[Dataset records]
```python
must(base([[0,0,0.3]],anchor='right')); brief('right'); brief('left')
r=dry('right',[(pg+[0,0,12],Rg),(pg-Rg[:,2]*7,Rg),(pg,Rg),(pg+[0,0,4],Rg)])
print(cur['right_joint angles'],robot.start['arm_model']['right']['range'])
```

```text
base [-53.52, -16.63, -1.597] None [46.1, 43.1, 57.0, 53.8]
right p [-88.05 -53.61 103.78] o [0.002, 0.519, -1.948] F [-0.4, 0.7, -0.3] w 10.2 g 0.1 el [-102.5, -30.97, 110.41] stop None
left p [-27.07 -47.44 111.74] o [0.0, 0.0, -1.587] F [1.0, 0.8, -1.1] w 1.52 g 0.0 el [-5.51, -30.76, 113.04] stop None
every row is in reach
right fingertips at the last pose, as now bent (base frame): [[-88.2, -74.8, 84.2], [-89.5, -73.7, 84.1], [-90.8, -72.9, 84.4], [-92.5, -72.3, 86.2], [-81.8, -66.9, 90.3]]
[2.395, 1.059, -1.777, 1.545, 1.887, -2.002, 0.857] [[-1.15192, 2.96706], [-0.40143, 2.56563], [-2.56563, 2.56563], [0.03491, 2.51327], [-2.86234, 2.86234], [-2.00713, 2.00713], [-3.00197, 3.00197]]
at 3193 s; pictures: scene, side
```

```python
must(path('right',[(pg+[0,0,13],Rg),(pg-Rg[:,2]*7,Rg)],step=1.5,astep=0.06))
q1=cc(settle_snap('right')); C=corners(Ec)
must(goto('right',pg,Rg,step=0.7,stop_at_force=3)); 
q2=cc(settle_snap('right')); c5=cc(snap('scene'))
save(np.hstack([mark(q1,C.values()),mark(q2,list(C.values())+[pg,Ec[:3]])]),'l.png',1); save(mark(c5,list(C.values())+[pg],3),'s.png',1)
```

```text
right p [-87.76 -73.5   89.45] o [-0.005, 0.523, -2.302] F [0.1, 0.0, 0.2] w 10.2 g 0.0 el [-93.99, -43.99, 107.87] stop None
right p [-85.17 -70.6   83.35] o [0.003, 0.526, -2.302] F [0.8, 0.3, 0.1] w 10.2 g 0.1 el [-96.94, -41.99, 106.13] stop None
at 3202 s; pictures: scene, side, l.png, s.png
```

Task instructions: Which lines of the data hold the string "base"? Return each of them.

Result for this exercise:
must(base([[0,0,0.3]],anchor='right')); brief('right'); brief('left')
base [-53.52, -16.63, -1.597] None [46.1, 43.1, 57.0, 53.8]
right fingertips at the last pose, as now bent (base frame): [[-88.2, -74.8, 84.2], [-89.5, -73.7, 84.1], [-90.8, -72.9, 84.4], [-92.5, -72.3, 86.2], [-81.8, -66.9, 90.3]]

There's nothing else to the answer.